Наконец они оказались в машинно–котельном отделении, где с непривычки у человека сдавливает барабанные перепонки, где от жары захватывает дух. В носовом котельном Николлс настоял на том, чтобы Вэллери передохнул. От боли и усталости лицо командира сделалось серым. Хартли с кем–то разговаривал в углу. Какая–то фигура, заметил краешком глаза Николлс, вышла из котельного.
Потом он увидел коренастого смуглого кочегара со ссадинами на щеках и огромным, но уже поблекшим синяком под глазом. В руках он держал складной парусиновый стул. С глухим стуком кочегар поставил стул позади командира.
— Садитесь, сэр, — грубым голосом произнес он.
— Спасибо, спасибо, — благодарно проговорил Вэллери, усаживаясь. Потом поднял брови. — Райли? — удивился он, затем перевел взгляд на Гендри, старшину котельных машинистов. — Скрепя сердце выполняет распоряжение начальства?
— Он сам решил принести стул, сэр! — замявшись, ответил Гендри.
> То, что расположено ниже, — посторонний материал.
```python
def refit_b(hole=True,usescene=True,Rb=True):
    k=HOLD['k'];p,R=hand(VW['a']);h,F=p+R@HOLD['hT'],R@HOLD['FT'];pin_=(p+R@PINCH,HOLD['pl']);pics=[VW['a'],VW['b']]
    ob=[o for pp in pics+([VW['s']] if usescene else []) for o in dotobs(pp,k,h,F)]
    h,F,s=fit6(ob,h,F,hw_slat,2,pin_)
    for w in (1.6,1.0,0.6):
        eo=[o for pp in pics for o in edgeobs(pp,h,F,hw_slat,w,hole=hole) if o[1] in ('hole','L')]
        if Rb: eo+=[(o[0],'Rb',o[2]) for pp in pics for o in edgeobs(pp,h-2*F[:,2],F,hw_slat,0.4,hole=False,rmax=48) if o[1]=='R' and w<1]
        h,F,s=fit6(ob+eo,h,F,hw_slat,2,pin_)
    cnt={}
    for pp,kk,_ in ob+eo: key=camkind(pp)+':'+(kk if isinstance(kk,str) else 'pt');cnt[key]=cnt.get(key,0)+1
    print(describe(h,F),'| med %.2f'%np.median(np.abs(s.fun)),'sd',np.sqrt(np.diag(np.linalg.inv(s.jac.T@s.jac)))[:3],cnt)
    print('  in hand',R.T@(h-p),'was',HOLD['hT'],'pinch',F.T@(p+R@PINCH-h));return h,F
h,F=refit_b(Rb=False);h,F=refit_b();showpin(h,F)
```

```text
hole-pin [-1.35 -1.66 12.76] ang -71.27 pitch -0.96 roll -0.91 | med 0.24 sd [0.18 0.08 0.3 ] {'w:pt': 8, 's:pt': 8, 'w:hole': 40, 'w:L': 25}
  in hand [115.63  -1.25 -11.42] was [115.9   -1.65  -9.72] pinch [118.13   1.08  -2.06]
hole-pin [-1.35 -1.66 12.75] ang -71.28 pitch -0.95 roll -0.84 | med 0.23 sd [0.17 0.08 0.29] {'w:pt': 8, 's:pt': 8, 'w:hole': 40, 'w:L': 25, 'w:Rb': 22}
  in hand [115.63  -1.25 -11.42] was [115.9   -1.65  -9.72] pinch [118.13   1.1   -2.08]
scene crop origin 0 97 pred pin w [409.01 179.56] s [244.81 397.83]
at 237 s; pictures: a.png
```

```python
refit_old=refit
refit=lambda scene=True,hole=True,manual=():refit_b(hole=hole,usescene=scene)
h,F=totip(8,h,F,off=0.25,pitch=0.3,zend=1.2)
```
— Приношу свои извинения, Райли! — с искренним сожалением произнес Вэллери. — Спасибо за стул, большое спасибо.
Он изумленно поглядел Райли вслед, потом снова посмотрел на Гендри, вопросительно подняв брови.
Гендри пожал плечами.
— Хоть убейте, не могу его понять. Странная личность. Он может, глазом не моргнув, проломить человеку череп свинцовой трубой, и в то же время подберет котенка или хромого пса. Если вы принесете ему птицу с подбитым крылом, можете считать, что теперь вы для Райли свой человек. Но о ближних он невысокого мнения, сэр.
Устало откинувшись назад, Вэллери молча, медленно кивнул и закрыл глаза. Николлс склонился над командиром.
— Послушайте, сэр, — тихо, но настойчиво просил он. — Следует прекратить обход. Вы же свалитесь, сэр, честное слово, свалитесь. Обход можно будет продолжить как–нибудь в другой раз.
— Боюсь, ничего не выйдет, — терпеливо объяснил Вэллери. — Вам трудно это понять, но другого раза не будет.
Вэллери повернулся к Гендри.
— Так вы полагаете, что справитесь, старшина?
— Насчет нас не беспокойтесь, сэр, — ответил Гендри. Акцент выдавал в нем уроженца Девоншира. — Себя поберегите, а уж кочегары вас не подведут, — прибавил он с грубоватой нежностью.
С усилием поднявшись на ноги, Вэллери слегка коснулся рукава Гендри.
— А знаете, старшина, я был в этом уверен… Готовы, Хартли? — Командир вдруг умолк, заметив огромную закутанную фигуру, ждущую у основания трапа. У верзилы было темное, мрачное лицо. — Кто это? Ах да, узнал. Никогда бы не подумал, что кочегарам бывает настолько холодно, — улыбнулся он.